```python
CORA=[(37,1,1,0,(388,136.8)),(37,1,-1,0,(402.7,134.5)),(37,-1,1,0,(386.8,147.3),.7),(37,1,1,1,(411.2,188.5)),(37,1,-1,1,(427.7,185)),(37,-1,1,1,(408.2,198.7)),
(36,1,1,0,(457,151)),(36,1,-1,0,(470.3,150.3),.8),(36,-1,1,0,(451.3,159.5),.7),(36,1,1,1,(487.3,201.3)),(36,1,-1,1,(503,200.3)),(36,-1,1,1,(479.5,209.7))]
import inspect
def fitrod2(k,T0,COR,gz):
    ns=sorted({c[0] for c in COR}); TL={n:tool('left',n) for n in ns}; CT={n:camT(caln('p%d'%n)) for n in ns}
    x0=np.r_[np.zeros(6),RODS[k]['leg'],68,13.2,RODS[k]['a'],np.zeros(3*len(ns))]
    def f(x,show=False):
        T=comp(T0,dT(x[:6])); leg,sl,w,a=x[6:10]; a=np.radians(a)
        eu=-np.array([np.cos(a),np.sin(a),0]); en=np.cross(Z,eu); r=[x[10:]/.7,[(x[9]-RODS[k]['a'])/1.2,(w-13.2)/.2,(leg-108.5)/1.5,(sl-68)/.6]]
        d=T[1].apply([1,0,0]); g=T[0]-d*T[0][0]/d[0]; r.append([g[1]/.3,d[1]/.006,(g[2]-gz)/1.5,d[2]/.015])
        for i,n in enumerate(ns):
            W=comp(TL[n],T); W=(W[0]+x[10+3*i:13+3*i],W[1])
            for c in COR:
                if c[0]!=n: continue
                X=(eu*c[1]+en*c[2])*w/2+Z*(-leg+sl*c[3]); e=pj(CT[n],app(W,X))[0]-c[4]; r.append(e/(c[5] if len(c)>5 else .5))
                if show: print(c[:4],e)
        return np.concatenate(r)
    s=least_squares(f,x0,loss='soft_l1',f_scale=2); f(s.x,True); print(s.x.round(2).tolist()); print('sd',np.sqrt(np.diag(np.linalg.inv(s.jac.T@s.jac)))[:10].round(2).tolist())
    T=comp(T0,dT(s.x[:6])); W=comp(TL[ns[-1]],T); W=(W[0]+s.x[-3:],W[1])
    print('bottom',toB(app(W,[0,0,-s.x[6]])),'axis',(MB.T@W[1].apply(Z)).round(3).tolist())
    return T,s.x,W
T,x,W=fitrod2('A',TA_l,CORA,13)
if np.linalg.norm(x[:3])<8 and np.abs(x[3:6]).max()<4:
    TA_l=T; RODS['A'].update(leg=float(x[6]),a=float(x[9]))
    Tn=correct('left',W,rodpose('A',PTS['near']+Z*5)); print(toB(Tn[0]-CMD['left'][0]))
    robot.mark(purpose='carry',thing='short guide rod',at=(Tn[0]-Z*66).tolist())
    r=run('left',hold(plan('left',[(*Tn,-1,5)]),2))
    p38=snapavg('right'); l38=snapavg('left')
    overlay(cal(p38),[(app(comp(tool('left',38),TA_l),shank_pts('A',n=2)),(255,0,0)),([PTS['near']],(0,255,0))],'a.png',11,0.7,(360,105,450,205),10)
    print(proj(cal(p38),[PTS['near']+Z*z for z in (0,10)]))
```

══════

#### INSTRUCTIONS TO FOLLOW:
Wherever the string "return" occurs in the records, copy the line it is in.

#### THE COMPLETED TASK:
        return np.concatenate(r)
    return T,s.x,W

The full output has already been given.